Fragen wir zum Schluss: Woher bezieht dieser Glaube seine Kraft? Nun, hier kämpft eine Mutter für ihr leidendes Kind. Es ist ein unbedingter Protest gegen alles Leid, das diesen Glauben motiviert und antreibt. Dieser Glaube hat Kraft! Er überwindet Vorurteile, versetzt Berge, ja, er bringt Gott selbst in Bewegung! Weil er alles daran misst, ob Leben bewahrt und Leid gemindert wird - egal wo in der Welt und gleich für wen.

Es ist dieser Glaube an das Lebensrecht eines jeden Menschen und an das Recht auf Barmherzigkeit von jedem Notleidenden, das uns das Recht gibt, ja, es zu unserer Pflicht als Christen macht, auch sogenannten religiösen Autoritäten gegebenenfalls zu widersprechen. Überall dort, wo religiöse Traditionen Leid zur Folge haben, da haben wir das Recht und die Pflicht zum Widerspruch! Wenn Menschen leiden müssen und vor die Hunde gehen, gilt es, unseren Glauben auf den Tisch der Herren und in die Ohren der Mächtigen zu bringen, damit für alle, und nicht nur für einige, etwas abfällt, von dem auch sie leben können!
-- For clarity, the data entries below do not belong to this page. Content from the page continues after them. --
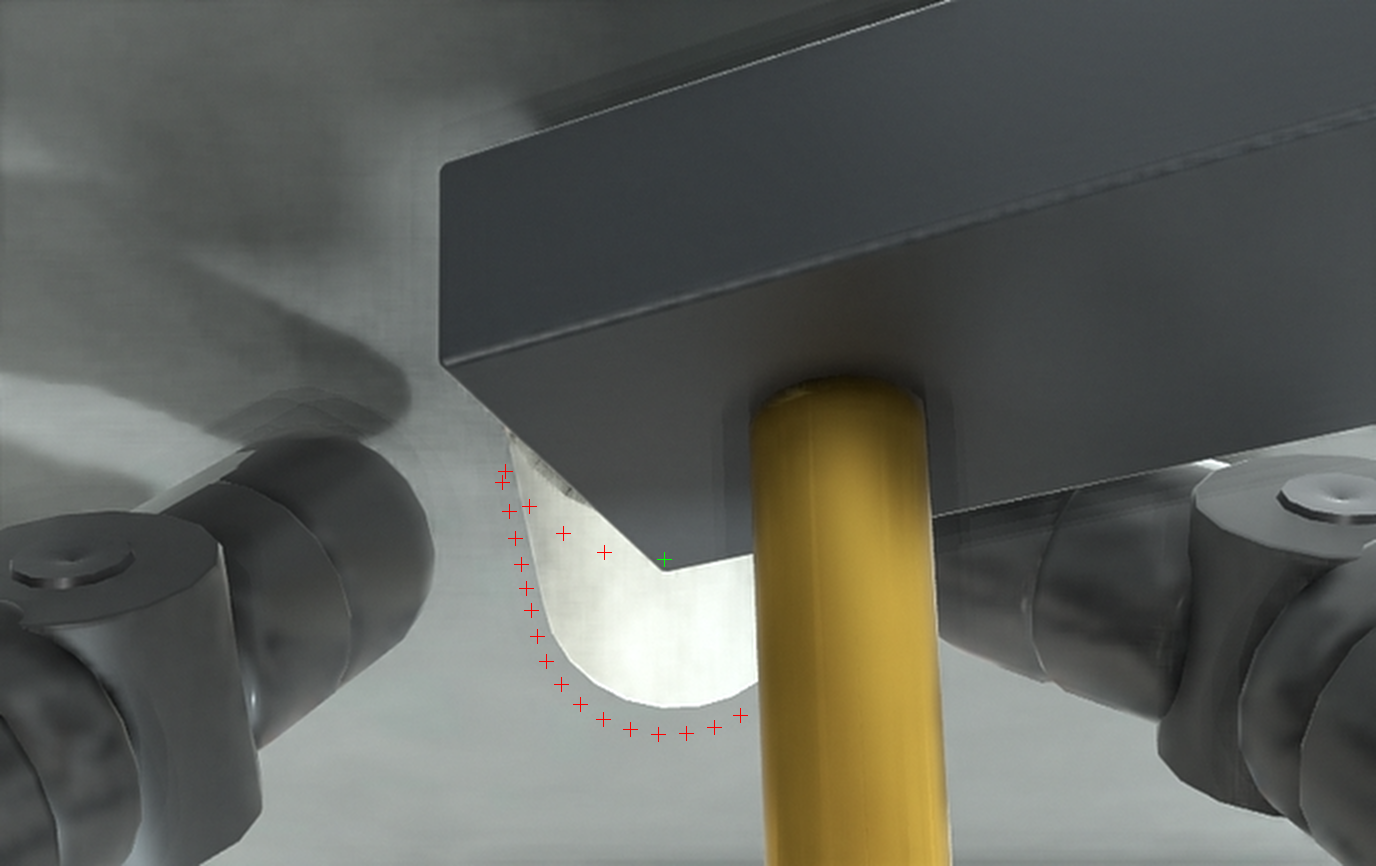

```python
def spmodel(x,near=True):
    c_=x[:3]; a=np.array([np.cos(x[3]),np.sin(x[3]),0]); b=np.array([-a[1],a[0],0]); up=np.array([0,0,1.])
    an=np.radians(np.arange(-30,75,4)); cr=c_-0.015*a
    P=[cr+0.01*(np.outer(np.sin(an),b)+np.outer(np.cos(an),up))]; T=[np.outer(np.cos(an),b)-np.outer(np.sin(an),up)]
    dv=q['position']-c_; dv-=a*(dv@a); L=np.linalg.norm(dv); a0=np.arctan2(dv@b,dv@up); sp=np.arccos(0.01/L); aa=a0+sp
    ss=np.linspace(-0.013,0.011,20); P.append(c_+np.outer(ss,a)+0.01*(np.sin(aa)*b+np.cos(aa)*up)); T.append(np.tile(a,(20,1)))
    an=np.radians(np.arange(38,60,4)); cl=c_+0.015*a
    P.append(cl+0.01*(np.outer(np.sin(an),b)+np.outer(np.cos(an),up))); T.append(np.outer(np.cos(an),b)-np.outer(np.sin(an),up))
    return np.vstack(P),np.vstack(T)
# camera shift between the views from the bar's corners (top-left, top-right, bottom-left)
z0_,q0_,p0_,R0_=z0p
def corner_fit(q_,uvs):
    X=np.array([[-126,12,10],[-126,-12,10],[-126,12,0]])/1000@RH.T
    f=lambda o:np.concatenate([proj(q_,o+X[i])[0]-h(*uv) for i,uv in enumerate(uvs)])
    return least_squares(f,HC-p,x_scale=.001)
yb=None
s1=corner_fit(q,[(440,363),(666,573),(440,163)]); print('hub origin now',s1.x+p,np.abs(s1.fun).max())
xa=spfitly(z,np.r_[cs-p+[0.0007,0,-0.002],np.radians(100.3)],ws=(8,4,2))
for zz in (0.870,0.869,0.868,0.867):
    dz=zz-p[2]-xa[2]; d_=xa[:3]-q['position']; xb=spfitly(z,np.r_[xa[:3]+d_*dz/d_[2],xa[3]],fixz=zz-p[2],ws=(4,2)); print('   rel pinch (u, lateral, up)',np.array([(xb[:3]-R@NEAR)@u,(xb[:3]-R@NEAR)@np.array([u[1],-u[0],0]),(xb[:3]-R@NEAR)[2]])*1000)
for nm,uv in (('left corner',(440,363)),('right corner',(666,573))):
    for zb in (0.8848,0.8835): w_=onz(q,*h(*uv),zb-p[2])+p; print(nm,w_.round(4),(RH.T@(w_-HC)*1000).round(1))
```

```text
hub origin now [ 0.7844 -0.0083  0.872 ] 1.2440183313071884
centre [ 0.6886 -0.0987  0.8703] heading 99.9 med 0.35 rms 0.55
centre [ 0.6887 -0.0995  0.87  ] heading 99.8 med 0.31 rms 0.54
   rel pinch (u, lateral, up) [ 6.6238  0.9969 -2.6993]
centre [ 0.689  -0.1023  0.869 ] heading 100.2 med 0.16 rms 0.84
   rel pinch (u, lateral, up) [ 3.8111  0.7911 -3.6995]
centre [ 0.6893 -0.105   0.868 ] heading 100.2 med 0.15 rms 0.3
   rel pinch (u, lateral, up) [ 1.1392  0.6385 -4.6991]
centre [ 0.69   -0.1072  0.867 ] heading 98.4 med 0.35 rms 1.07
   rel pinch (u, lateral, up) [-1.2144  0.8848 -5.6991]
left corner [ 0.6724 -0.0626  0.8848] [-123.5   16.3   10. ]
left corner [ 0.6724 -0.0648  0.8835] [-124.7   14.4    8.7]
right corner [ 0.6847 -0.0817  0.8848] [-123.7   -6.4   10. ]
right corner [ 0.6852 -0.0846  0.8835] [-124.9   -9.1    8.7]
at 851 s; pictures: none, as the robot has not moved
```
Pfarrer Rudolf Koller   (Hospitalkirche Hof)

Text:

21 Und Jesus ging weg von dort und zog sich zurück in die Gegend von Tyrus und Sidon.
22 Und siehe, eine kanaanäische Frau kam aus diesem Gebiet und schrie: Ach Herr, du Sohn Davids, erbarme dich meiner! Meine Tochter wird von einem bösen Geist übel geplagt.
23 Und er antwortete ihr kein Wort. Da traten seine Jünger zu ihm, baten ihn und sprachen: Lass sie doch gehen, denn sie schreit uns nach.
24 Er antwortete aber und sprach: Ich bin nur gesandt zu den verlorenen Schafen des Hauses Israel.
25 Sie aber kam und fiel vor ihm nieder und sprach: Herr, hilf mir!
26 Aber er antwortete und sprach: Es ist nicht recht, dass man den Kindern ihr Brot nehme und werfe es vor die Hunde.
27 Sie sprach: Ja, Herr; aber doch fressen die Hunde von den Brosamen, die vom Tisch ihrer Herren fallen.
28 Da antwortete Jesus und sprach zu ihr: Frau, dein Glaube ist groß. Dir geschehe, wie du willst! Und ihre Tochter wurde gesund zu derselben Stunde.